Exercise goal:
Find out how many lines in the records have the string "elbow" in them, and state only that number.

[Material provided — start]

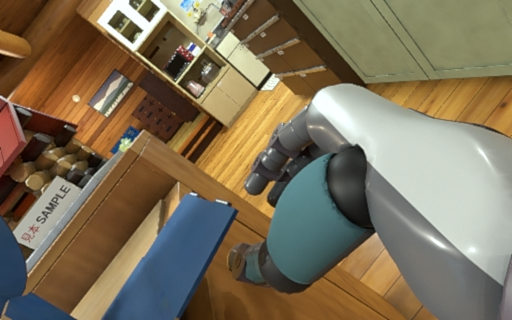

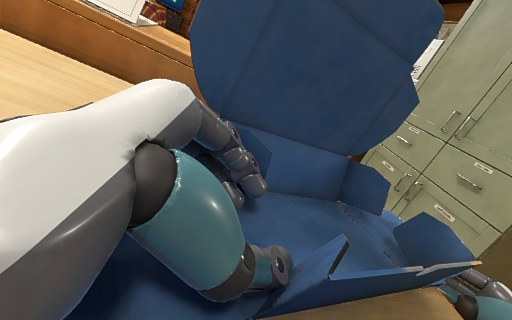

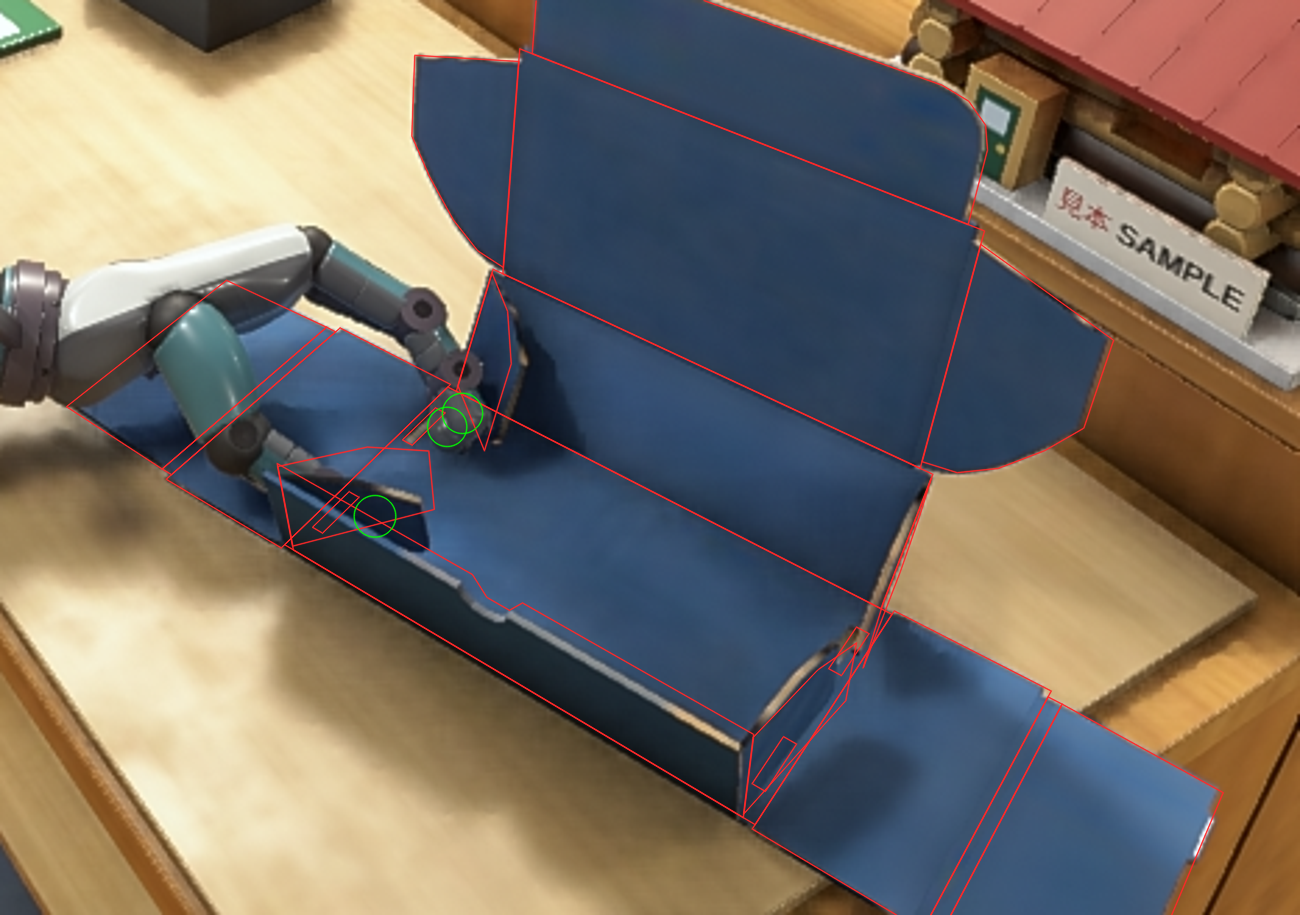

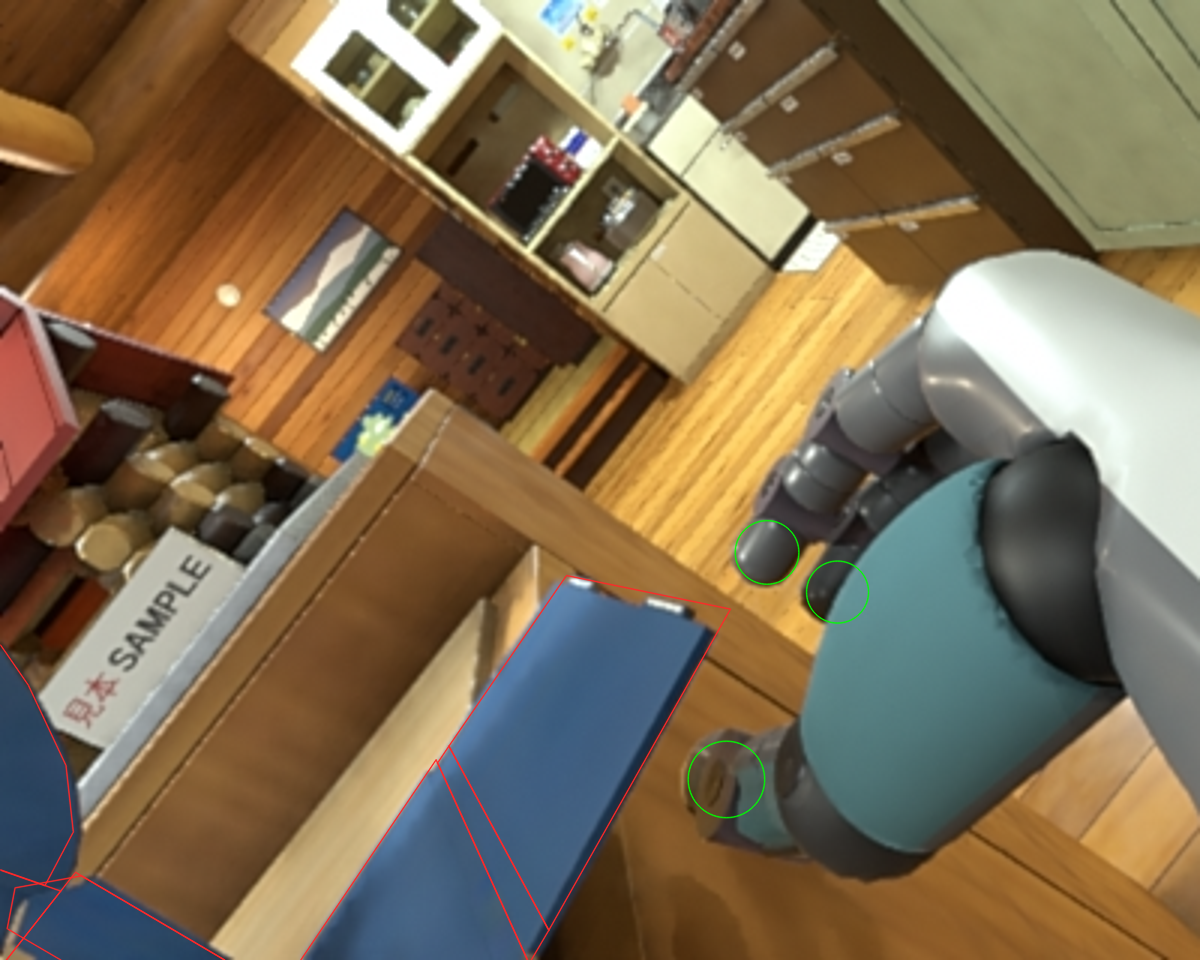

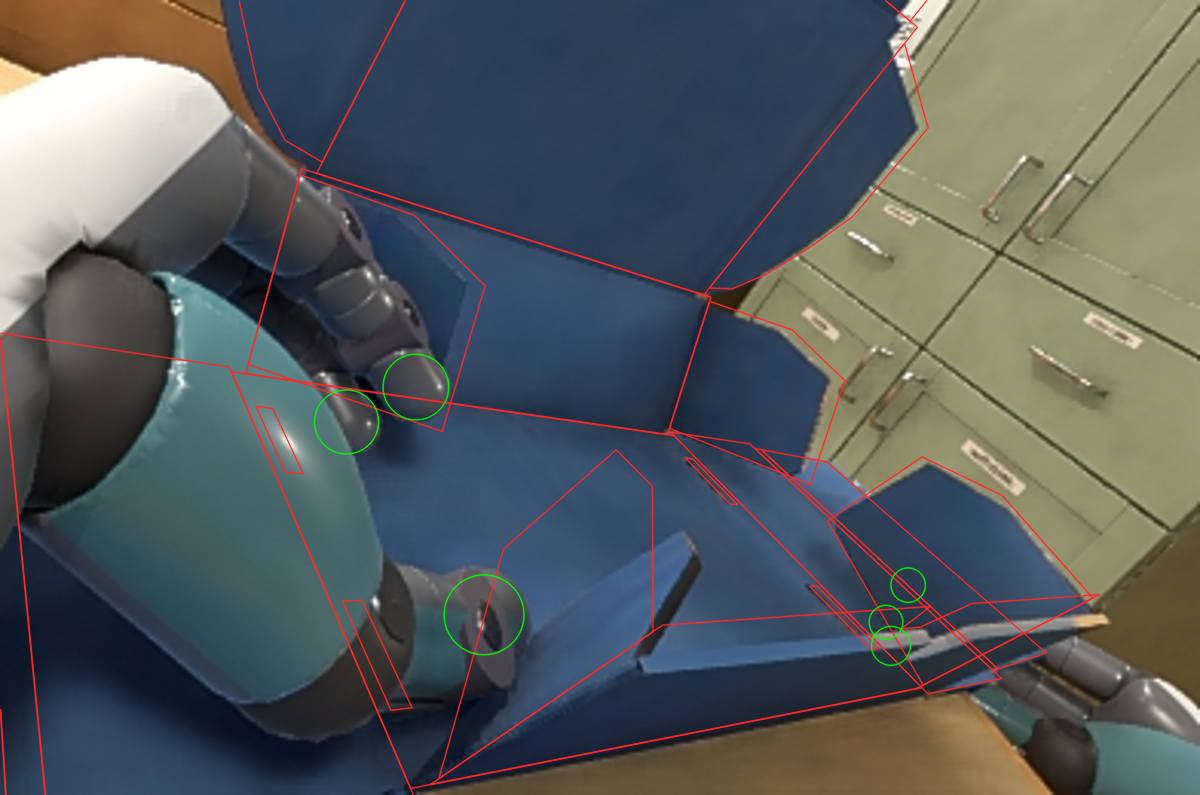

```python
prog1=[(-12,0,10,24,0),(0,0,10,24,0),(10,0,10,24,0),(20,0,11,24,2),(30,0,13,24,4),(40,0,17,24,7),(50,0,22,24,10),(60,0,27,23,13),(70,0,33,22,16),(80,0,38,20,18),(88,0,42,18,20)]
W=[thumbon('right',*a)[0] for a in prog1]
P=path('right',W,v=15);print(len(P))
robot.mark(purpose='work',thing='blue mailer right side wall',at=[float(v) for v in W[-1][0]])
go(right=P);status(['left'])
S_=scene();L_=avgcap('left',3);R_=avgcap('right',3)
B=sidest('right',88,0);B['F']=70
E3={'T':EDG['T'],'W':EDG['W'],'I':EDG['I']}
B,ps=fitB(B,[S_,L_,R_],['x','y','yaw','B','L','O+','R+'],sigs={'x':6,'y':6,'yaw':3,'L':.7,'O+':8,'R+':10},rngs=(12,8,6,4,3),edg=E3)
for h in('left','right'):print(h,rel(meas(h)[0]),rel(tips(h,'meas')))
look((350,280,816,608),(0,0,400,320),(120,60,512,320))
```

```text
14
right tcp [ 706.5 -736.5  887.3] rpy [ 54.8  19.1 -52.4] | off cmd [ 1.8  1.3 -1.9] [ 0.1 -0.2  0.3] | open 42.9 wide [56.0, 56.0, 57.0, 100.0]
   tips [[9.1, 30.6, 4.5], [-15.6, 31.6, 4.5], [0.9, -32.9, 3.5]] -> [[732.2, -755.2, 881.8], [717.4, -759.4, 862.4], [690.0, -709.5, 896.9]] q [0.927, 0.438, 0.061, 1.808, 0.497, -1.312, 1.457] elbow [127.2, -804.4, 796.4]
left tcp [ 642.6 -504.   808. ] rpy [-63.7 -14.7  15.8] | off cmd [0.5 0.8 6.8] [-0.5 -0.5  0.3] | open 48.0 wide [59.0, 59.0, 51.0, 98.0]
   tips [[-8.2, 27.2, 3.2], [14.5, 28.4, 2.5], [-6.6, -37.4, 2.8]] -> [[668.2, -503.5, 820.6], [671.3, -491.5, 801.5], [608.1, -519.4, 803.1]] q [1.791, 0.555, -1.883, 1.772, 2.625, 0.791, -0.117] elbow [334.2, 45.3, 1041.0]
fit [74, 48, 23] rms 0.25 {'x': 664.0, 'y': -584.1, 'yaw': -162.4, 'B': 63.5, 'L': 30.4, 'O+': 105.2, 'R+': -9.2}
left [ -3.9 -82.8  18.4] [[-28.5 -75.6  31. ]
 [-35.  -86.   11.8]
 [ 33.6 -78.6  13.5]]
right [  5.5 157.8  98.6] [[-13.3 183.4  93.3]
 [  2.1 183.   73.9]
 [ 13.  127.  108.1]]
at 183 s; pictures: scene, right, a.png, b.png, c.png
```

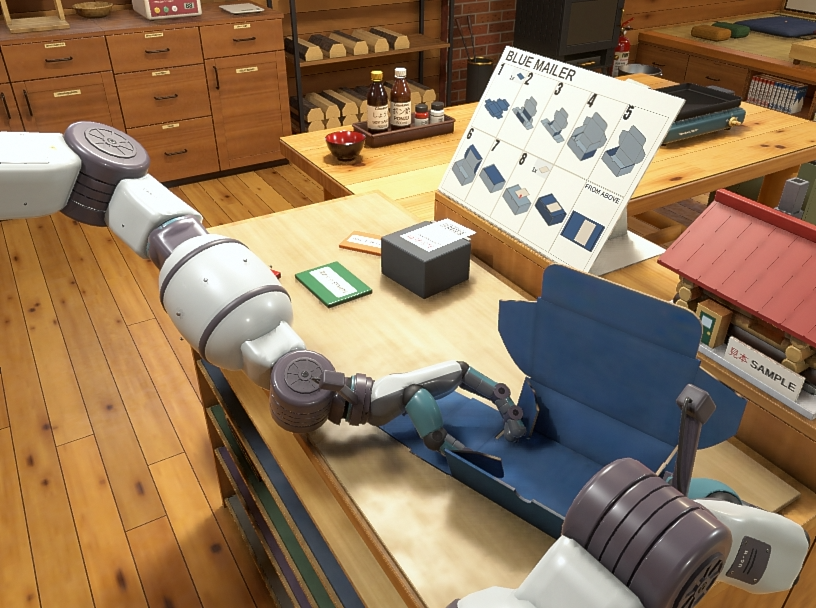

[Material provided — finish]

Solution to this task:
2